Friday, October 10, 2025



Reported back

When Rimmer pushed his Regulatory Standards bill though its first reading back in May, he recommended a report-back date of 23 December. That was subsequently brought forward to November, but that doesn't seem to have been quick enough. So now it has unexpectedly been reported back, with of course a select-committee rubberstamp recommending its passage. it's almost as if the "independent" select committee took their marching orders from National's quarterly KPI list or something...

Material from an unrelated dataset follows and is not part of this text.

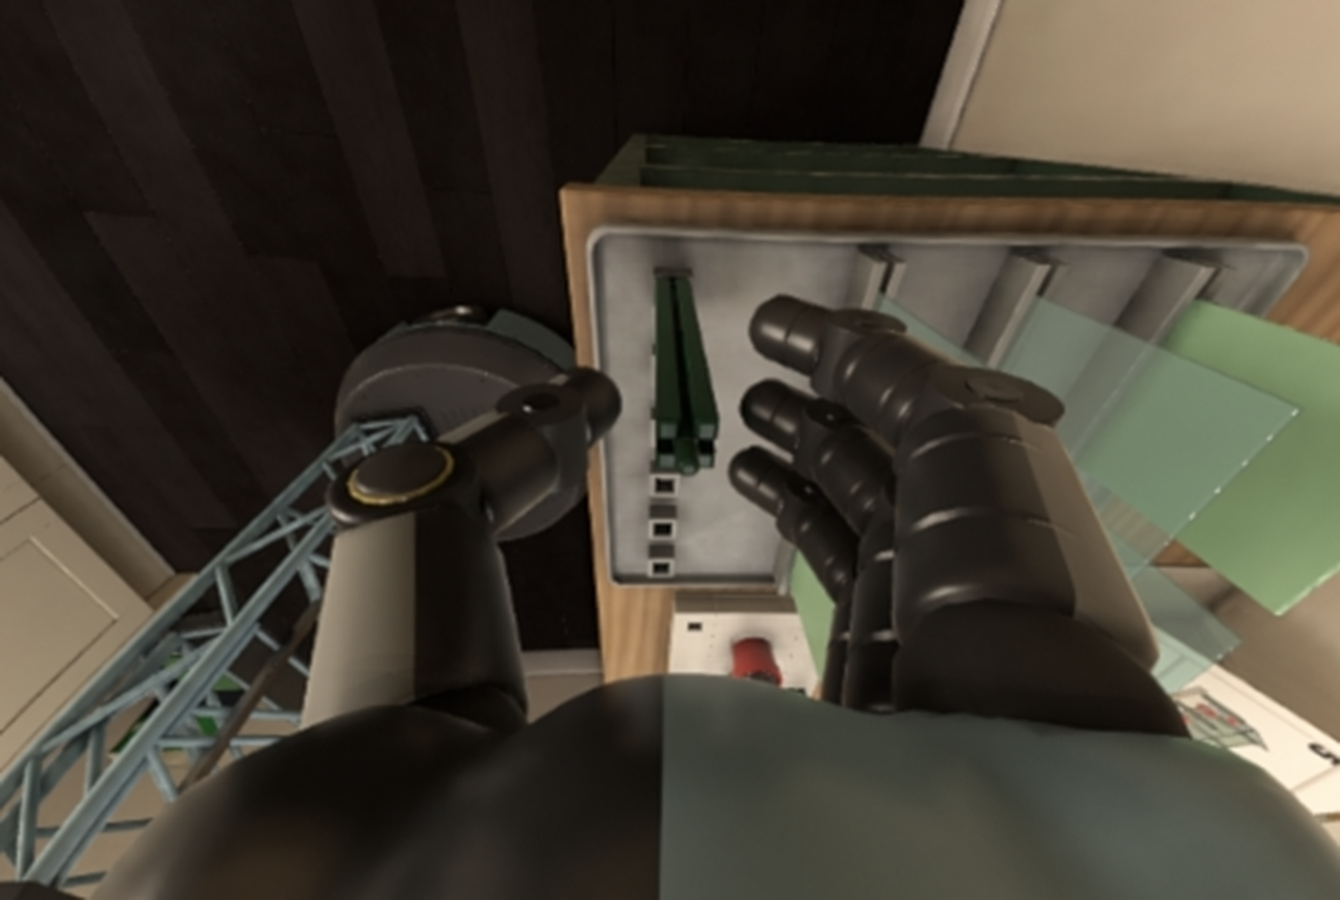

166,300 people submitted on the bill. 98.7% of them were opposed, and only 0.7% in favour. That's 5% of the people who voted last election - a huge amount, and you'd think a democratic government would pay attention to it, given how hard it is to mobilise people to submit normally. But of course they haven't. Instead, the committee majority seeks to minimise the number of submissions, saying that

from additional analysis, 1,317 submissions were identified as containing detail or unique arguments, and were considered to be “substantive” on this basis.
So apparently 165,000 people - 5% of the electorate - don't count. Hopefully the regime will learn the error of that at the next election.

Labour has already committed to repealing this shithouse bill in its first hundred days. So its basically a dead letter, ideological posturing by a dying regime. If ACT is successful in ramming it through, then I look forward to its immediate repeal by the next, democratic, government.